Yargıtay Kararı 21. Hukuk Dairesi 2013/6931 E. 2014/8131 K. 17.04.2014 T.

YARGITAY KARARI
DAİRE : 21. Hukuk Dairesi
ESAS NO : 2013/6931
KARAR NO : 2014/8131
KARAR TARİHİ : 17.04.2014

MAHKEMESİ : İstanbul 3. İş Mahkemesi
TARİHİ : 13/02/2013
NUMARASI : 2009/1116-2013/71

Davacı, davalılardan işverene ait işyerinde geçen çalışmalarının tespitine karar verilmesini istemiştir.
Mahkeme ilamında belirtildiği şekilde, isteğin reddine karar vermiştir.
Hükmün davacı vekili tarafından temyiz edilmesi üzerine temyiz isteğinin süresinde olduğu anlaşıldıktan ve Tetkik Hakimi tarafından düzenlenen raporla dosyadaki kağıtlar okunduktan sonra işin gereği düşünüldü ve aşağıdaki karar tespit edildi.

K A R A R

1-Dosyadaki yazılara, toplanan delillere, hükmün dayandığı gerektirici nedenlere göre davacı vekilinin aşağıdaki bendin kapsamı dışında kalan temyiz itirazlarının reddine,
2-Davacı, 29.09.1997 tarihinden 25.11.1997 tarihine kadar sigortasız çalıştırıldığını ve 29.09.1997 tarihinden 31.08.2009 tarihine kadar sigorta primlerinin eksik yatırıldığını belirterek 29/09/1997-25/11/1997 tarihleri arasındaki hizmetinin tespiti ile gerçek ücretinin tespitine karar verilmesini talep etmiştir.
Mahkemece, davanın reddine karar verilmiş ise de bu sonuca eksik araştırma ve inceleme ile gidilmiştir.
Dosyadaki kayıt ve belgelerden; davacının 25/11/1997-31/08/2009 tarihleri arasında davalı şirkete ait 1001882 sicil numaralı işyerinden ayda 30 gün ve asgari ücret üzerinden hizmet bildiriminin yapıldığı, dönem bordrolarının bulunduğu, ücret bordrolarının olmadığı, tanık beyanlarının alındığı anlaşılmaktadır.
Hizmet tespti yönünden verilen karar yerinde ise de, davacının gerçek ücretinin tespitine yönelik talebinin reddine karar verilmesi yerinde değildir.
Ücret tespiti yönünden açılan davada davacı işçi servis şefi olarak asgari ücretin üzerinde çalıştığını ileri sürmektedir.
Nitelikli ve tecrübeli bir işçinin, yaptığı işin özelliğine göre asgari ücret üzerinden ücret alması, hayatın olağan akışına aykırıdır.

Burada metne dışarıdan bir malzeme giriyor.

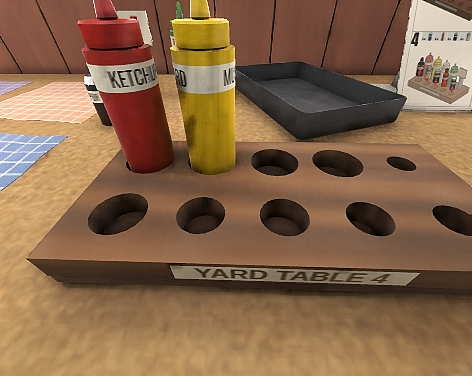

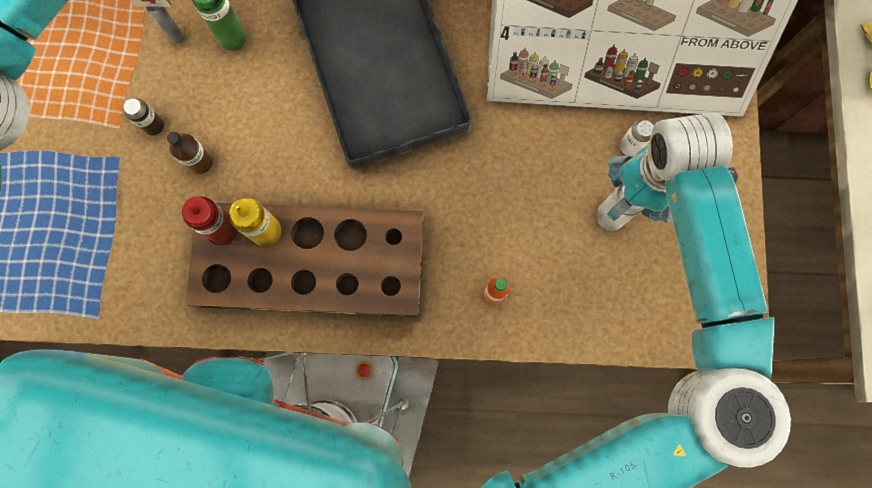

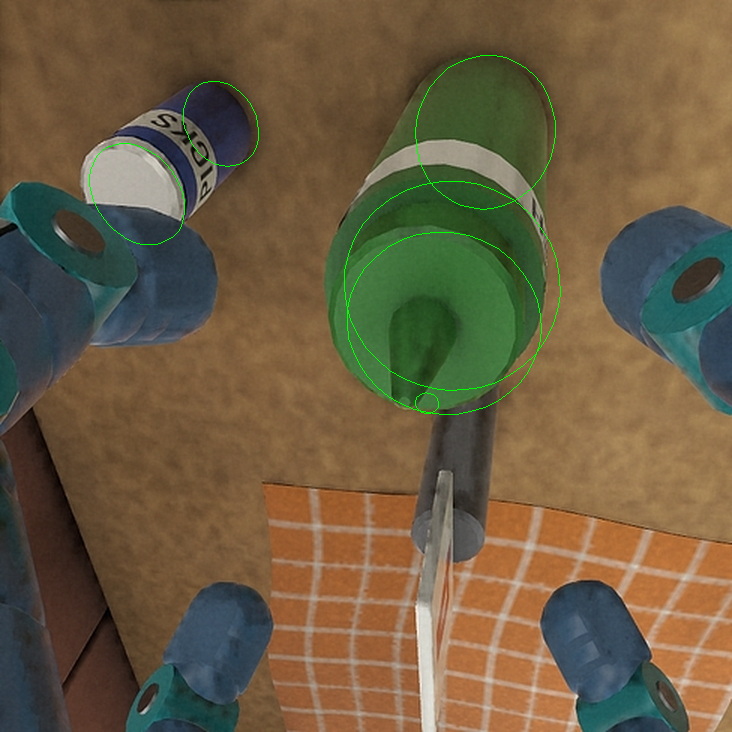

Bu durumun belirlenmesi halinde, işveren tarafından asgari ücret üzerinden düzenlenen belgelerin aksinin kanıtlanamayacağı düşünülemez.
Tespiti istenilen sürenin evvelinde ve sonrasında beyyine başlangıç sayılabilecek ödeme belgeleri ve sair bu nitelikte bir belge yoksa Hukuk Muhakemeleri Kanunun m.200 de yazılı sınırları taşan ücret alma iddialarında yazılı delil aranmalı, bu sınırlar altında kalan ücret alma iddialarında ücret miktarları tanıklardan sorulmak sureti ile sonuca gidilmelidir.
Somut olayda, davacıya yapılan avans ödemelerine ilişkin avans makbuzları davacı tarafından dosyaya sunulmuş olup bu belgeler ile ilgili olarak SGK kontrol memuru Ömer Faruk Batur tarafından yapılan inceleme sırasında 18.4.2007 günlü 3.000.00.TL.lık makbuzun çocuğunun düğün masrafı için aldığı borç miktarı olduğu, o tarihte net maaşının 1.235.00.TL olduğu, 7.4.2008 tarihli 520.50.TL.lık avans makbuzunun, aldığı avanstan sonra maaşının geri kalan bölümü olduğu, 5.12.2008 günlü 495.50.TL.lık makbuzun 345.00.TL.sının maaş harici tutar olup 300TL.sının bankaya eksik yatan miktar, 150.00.TL.sının bayram, 45.00.TL.sının AGİ olduğunu, o dönem net maaşının 1.445.00. TL olduğu bildirilmiştir. Ayrıca davacı tarafından davalı işverene karşı işe iade istemiyle dava açılmış olup davacının işe iadesine kakar verilmiştir ve karar 22. Hukuk Dairesinin kararı ile onanarak kesinleşmiştir. Dosyada bulunan bu yazılı belgeler göz önünde bulundurulmadan ücret tespiti yönünden sonuca gidilmesi hatalı olmuştur.
Yapılacak iş, davacı tarafından dosyaya sunulan ve yukarıda bahsi geçen yazılı delilleri değerlendirmek, davacının kazanmış olduğu işe iade davasının infaz edilip edilmediğini araştırmak, infaz edilmemiş ise boşta geçen süre ve işe başlatmama tazminatları yönünden yapılan işlemleri belirlemek, mahkeme dosyasını ve varsa takip dosyasını getirtmek, davacının ücreti ile ilgili bilgi ve belgeleri değerlendirip toplanan delillerin sonucuna göre karar vermekten ibarettir.
Mahkemece, bu maddi ve hukuki olgular gözönünde tutulmaksızın eksik inceleme ve araştırma ile yazılı şekilde hüküm kurulması usul ve yasaya aykırı olup bozma nedenidir.
O halde, davacı vekilinin bu yönleri amaçlayan temyiz itirazları kabul edilmeli ve hüküm bozulmalıdır.
SONUÇ: Hükmün yukarıda açıklanan nedenlerle BOZULMASINA, temyiz harcının istek halinde temyiz edene iadesine 17/04/2014 gününde oybirliğiyle karar verildi.